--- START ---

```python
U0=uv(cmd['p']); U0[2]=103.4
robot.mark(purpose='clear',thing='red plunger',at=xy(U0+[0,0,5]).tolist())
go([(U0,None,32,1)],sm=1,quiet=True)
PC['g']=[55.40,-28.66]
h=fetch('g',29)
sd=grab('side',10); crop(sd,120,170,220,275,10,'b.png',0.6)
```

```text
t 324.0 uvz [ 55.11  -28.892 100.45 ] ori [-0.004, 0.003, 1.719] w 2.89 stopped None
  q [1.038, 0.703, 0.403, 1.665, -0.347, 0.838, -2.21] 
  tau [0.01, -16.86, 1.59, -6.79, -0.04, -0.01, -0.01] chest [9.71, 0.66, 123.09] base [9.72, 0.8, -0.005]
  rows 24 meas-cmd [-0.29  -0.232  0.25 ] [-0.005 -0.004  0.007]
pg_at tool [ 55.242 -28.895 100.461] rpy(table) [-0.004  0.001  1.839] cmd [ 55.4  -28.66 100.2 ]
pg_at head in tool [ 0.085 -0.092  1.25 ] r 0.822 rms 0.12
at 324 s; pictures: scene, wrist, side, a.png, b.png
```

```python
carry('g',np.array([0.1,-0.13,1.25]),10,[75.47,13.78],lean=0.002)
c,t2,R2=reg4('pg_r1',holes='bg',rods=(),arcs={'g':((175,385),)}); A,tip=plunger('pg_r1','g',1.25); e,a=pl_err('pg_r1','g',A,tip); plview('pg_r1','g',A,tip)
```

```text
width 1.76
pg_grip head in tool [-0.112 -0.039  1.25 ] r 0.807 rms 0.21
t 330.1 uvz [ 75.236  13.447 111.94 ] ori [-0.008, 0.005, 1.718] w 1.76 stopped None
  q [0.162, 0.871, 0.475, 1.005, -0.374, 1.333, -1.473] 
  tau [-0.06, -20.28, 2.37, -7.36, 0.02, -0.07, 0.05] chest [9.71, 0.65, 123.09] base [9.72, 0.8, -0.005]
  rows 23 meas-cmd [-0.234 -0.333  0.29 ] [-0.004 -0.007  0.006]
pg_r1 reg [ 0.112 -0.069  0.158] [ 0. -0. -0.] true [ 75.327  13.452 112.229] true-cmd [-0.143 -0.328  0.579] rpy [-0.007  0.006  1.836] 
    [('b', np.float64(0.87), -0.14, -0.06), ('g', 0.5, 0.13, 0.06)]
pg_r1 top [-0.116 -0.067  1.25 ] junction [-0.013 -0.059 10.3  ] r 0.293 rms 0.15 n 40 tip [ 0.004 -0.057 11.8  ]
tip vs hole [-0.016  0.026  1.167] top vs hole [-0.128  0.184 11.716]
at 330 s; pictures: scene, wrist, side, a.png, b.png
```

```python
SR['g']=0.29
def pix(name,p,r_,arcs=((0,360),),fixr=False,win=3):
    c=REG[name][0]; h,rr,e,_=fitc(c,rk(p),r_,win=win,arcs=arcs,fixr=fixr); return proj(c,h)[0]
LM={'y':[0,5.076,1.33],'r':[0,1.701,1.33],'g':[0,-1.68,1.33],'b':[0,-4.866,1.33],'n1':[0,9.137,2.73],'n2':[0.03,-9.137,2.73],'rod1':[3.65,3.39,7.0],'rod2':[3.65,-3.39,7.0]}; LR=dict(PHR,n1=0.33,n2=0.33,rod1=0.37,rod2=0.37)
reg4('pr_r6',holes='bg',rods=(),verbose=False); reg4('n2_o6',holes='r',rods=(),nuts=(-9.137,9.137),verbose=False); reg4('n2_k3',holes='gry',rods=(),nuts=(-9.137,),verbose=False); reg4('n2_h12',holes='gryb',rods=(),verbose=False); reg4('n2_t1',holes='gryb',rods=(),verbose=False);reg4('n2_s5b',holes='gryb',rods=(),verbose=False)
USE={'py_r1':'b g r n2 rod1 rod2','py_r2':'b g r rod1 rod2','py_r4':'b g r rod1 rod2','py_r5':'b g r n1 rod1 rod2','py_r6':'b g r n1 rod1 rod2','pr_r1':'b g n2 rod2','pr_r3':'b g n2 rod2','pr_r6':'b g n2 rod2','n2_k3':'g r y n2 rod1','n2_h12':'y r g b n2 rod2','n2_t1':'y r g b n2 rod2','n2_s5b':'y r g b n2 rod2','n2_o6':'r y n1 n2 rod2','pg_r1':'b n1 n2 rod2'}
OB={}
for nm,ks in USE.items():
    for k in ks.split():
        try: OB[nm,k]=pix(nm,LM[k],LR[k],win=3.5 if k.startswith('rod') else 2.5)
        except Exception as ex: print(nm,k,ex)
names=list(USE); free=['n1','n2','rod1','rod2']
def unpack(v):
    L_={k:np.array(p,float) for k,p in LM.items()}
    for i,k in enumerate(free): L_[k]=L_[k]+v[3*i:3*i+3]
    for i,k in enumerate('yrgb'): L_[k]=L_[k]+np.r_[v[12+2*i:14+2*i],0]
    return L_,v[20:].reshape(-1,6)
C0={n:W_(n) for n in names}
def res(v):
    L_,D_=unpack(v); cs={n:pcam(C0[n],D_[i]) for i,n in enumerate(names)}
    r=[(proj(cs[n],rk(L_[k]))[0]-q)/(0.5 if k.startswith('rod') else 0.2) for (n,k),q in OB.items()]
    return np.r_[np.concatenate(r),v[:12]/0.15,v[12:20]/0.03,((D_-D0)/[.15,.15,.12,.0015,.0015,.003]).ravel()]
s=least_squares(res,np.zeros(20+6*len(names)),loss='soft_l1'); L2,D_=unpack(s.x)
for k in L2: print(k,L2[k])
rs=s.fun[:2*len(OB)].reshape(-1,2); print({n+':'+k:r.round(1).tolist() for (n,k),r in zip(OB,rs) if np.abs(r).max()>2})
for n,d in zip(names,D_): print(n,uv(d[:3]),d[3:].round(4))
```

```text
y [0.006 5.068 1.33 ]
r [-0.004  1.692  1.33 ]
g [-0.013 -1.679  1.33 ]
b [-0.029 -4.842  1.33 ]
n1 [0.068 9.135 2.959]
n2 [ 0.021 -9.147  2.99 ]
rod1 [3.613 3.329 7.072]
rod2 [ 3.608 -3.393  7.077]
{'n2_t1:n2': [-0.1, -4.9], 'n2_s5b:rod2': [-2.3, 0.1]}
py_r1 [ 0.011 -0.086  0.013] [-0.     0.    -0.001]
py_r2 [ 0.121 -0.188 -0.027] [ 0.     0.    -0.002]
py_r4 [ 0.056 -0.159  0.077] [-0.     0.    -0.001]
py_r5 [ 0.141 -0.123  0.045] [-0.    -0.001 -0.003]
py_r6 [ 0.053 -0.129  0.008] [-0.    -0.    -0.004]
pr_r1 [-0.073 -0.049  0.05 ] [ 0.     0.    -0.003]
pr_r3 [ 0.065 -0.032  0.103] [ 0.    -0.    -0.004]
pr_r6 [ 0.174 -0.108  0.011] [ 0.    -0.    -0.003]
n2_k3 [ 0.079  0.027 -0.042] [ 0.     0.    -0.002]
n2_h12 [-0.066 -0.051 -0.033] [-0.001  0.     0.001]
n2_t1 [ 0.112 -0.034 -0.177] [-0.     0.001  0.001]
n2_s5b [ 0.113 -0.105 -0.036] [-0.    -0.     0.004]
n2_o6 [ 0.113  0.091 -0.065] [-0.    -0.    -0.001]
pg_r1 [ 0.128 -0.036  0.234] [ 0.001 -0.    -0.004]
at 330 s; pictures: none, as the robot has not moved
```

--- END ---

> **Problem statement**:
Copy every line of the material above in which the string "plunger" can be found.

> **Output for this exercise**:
robot.mark(purpose='clear',thing='red plunger',at=xy(U0+[0,0,5]).tolist())
c,t2,R2=reg4('pg_r1',holes='bg',rods=(),arcs={'g':((175,385),)}); A,tip=plunger('pg_r1','g',1.25); e,a=pl_err('pg_r1','g',A,tip); plview('pg_r1','g',A,tip)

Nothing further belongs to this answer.